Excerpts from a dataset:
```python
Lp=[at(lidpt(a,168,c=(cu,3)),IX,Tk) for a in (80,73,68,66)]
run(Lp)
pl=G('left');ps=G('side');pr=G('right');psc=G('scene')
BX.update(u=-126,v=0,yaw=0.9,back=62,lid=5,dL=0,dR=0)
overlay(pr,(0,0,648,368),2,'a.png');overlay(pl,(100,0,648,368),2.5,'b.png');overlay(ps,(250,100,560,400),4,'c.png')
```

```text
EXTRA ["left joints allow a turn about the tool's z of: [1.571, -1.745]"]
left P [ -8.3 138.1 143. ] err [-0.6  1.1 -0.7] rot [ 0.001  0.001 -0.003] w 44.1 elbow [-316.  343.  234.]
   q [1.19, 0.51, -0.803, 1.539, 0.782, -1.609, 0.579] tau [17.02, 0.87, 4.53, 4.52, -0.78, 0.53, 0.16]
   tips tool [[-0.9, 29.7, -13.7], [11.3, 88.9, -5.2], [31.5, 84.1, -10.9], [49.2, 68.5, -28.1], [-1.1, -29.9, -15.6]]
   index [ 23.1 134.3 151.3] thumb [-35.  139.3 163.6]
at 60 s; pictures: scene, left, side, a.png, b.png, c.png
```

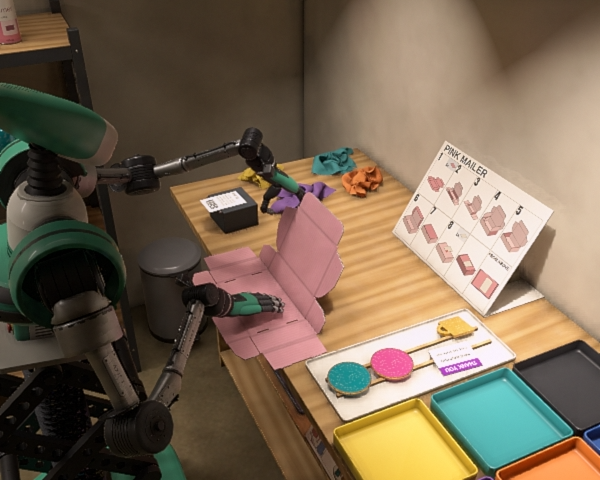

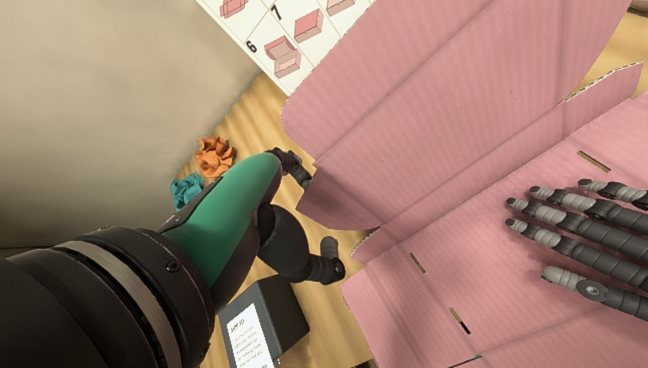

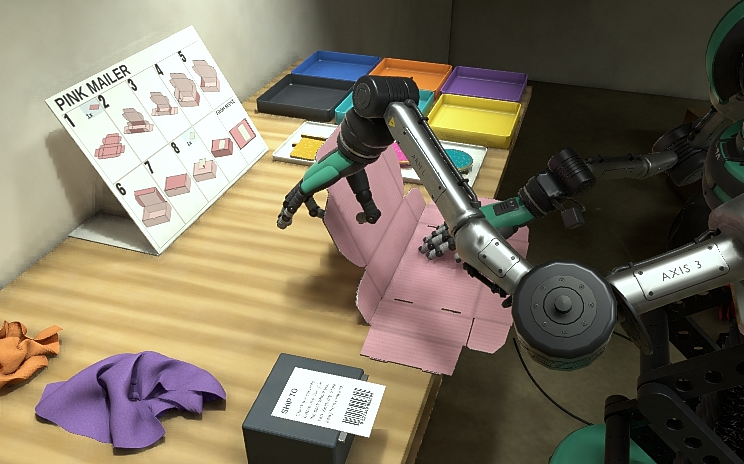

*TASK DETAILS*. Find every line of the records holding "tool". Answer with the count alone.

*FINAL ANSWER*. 2